Opinion
Beyond “Our Oil”: Why Resource Nationalism Is Holding Africa Back

By NJ Ayuk
The refrain echoes across Africa’s energy-rich nations with monotonous regularity: “It’s our oil. It’s our country.” This assertion, while technically correct, masks a dangerous provincialism that threatens to condemn millions to perpetual poverty while their natural wealth remains locked underground.
Resource nationalism – the doctrine that a nation must exercise absolute, often exclusionary control over its natural endowments – has become the default posture of too many African governments. Yet this ideology, wrapped in the rhetoric of sovereignty and self-determination, bears uncomfortable similarities to the very prejudices we claim to reject.
Like racism or sexism, resource nationalism divides the world into arbitrary categories of “us” and “them,” treating potential partners as inevitable adversaries.
The consequences are profound and self-defeating.
The Paradox of Ownership Without Capability
No serious observer disputes that Africa’s oil, gas, and minerals belong to Africans. The question is not one of ownership but of optimization.
What good is sovereign control over resources we cannot extract, refine, or monetize at competitive scale?
The stark reality is that major energy projects require capital deployment measured in billions, technological sophistication accumulated over decades, and operational expertise that cannot be improvised. Companies like ExxonMobil, Chevron, TotalEnergies, BP, and Kosmos Energy possess these capabilities.
African national oil companies, with few exceptions, do not – at least not yet.
Rather than acknowledging this gap and creating frameworks for genuine partnership, resource nationalism erects barriers. Foreign investors face arbitrary contract revisions, punitive fiscal terms, and bureaucratic hostility.

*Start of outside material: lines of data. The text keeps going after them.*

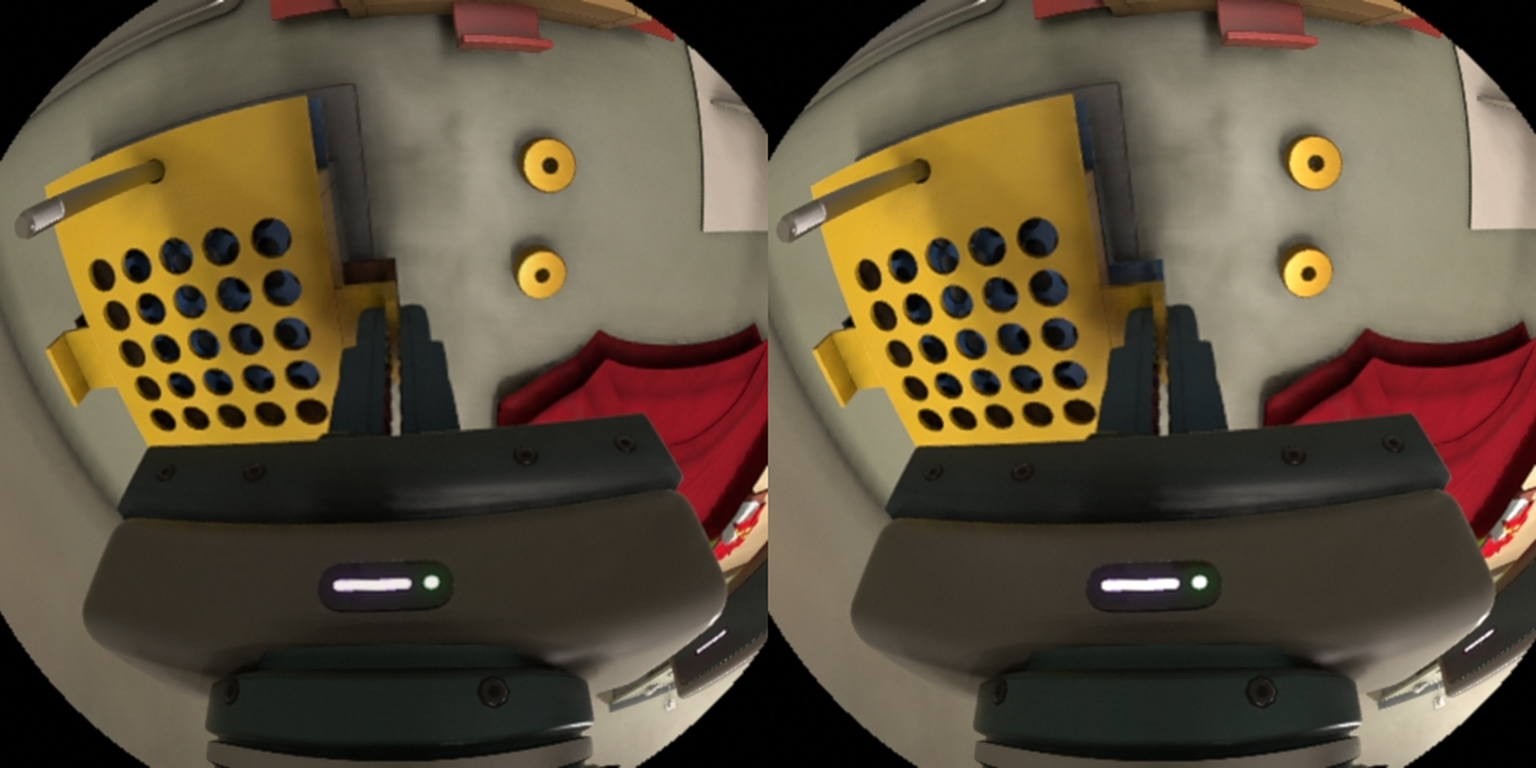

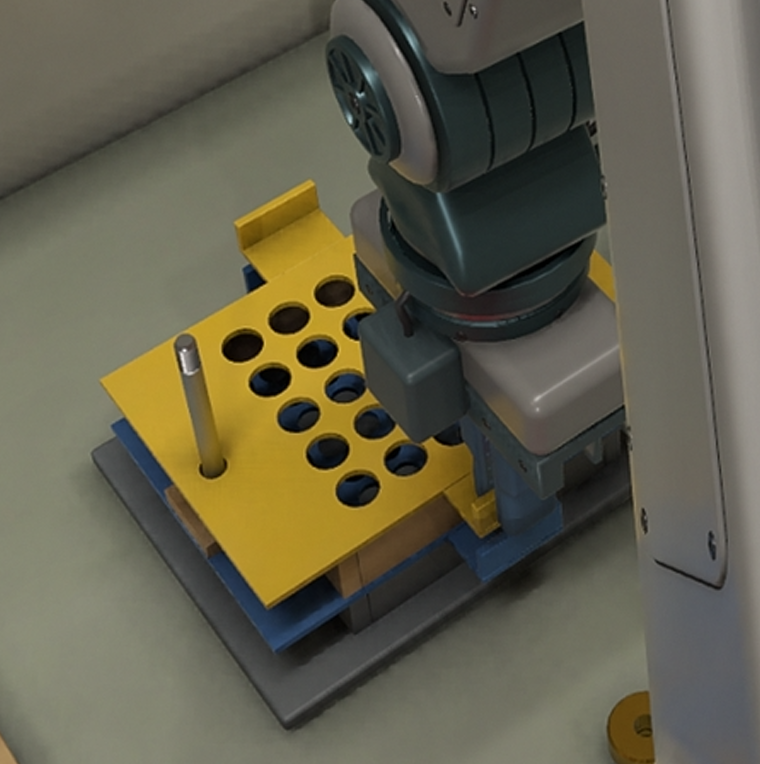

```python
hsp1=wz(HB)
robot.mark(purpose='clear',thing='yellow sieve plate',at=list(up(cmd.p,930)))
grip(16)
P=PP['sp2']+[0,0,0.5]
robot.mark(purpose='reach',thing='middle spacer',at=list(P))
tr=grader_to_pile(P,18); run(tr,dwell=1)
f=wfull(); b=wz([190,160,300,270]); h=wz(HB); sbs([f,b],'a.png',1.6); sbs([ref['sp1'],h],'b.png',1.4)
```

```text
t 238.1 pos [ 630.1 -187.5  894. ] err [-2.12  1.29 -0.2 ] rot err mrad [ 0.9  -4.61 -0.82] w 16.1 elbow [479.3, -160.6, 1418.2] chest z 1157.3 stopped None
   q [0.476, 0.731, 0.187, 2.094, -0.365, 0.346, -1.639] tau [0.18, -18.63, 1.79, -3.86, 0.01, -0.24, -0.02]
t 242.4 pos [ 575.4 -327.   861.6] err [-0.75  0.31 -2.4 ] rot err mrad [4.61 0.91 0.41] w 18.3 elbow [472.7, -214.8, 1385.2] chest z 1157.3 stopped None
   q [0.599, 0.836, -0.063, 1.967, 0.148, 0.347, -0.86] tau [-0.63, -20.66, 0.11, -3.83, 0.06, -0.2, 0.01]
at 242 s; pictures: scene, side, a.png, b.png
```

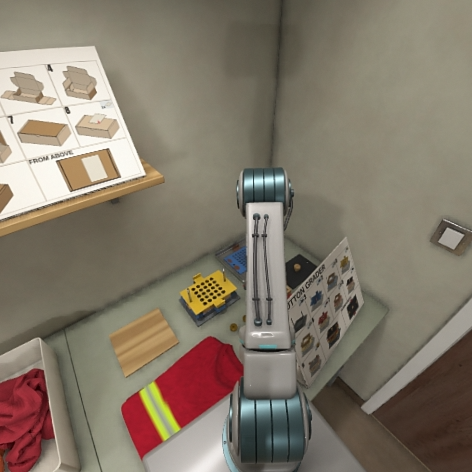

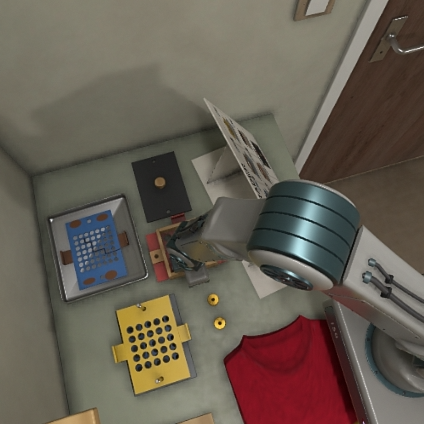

The xenophobic undertones are barely concealed: expatriate workers are viewed with suspicion, international companies presumed to be engaged in elaborate schemes of exploitation.
The cruelest irony? These policies harm ordinary Africans far more than they inconvenience multinational corporations, which simply redirect their capital to more welcoming jurisdictions.
The Mirage of Self-Reliance
Advocates of resource nationalism frequently invoke the language of empowerment and independence. But empowerment achieved through isolation is illusory.
No nation in modern history has achieved energy sector prosperity by shutting out international expertise and investment.
Norway, often cited as a model of resource management, certainly maintains strong state involvement through Equinor. Yet Norway’s success rests fundamentally on its openness to foreign technology, its transparent regulatory framework, and its willingness to learn from international best practices.
The Norwegian model is one of strategic partnership, not autarky.
By contrast, nations that have embraced aggressive resource nationalism – Venezuela offers perhaps the most cautionary tale – have watched their production collapse, their infrastructure decay, and their populations impoverished, all while sitting atop some of the world’s largest hydrocarbon reserves. The pattern repeats across continents and decades: resource nationalism correlates strongly with underperformance, corruption, and squandered potential.
Redefining Partnership for African Progress
Africa’s energy future need not follow this dismal trajectory. But charting a different course requires abandoning the comfortable fiction that foreign investment represents neocolonial exploitation.
The relationship between African nations and international energy companies can and should be one of mutual benefit. These companies seek profitable opportunities; African nations need capital, technology transfer, infrastructure development, and job creation.
The interests are complementary, not contradictory.
What’s required is not capitulation but sophisticated negotiation. Effective local content policies can ensure that value accrues to domestic workers and suppliers without rendering projects economically unviable.
Transparent fiscal frameworks can guarantee that resource revenues fund public services without confiscating legitimate returns on investment. Technology transfer agreements can build genuine domestic capability rather than creating permanent dependency.
These outcomes demand governments that are competent, accountable, and genuinely committed to their citizens’ welfare. Resource nationalism often flourishes precisely because it allows incompetent officials to disguise their failures behind patriotic rhetoric.
The Choice Before Us
Africa stands at a crossroads. One path leads to continued underperformance, with vast energy resources remaining undeveloped while populations struggle with energy poverty.
This is the path of resource nationalism, of comfortable slogans and comfortable failures.
The alternative path requires clear-eyed assessment of current capabilities, honest acknowledgment of what partnerships can achieve, and the political courage to resist the populist appeal of xenophobic posturing. International energy companies are not altruists, but neither are they adversaries.
They are potential partners who will invest billions if – and only if – they can anticipate reasonable returns in stable regulatory environments.
Creating such environments is not a betrayal of African interests. It is the most effective way to translate underground resources into schools, hospitals, roads, and economic opportunities for actual African people.
The “my country, my oil” mentality may generate applause at political rallies, but it generates little else. Africa’s energy story can be one of transformative growth and shared prosperity, but only if we choose collaboration over isolation, pragmatism over ideology, and substance over slogans.
The choice is ours. We should choose wisely – before another generation’s potential is squandered beneath our feet.
NJ Ayuk is the Executive Chairman of the African Energy Chamber.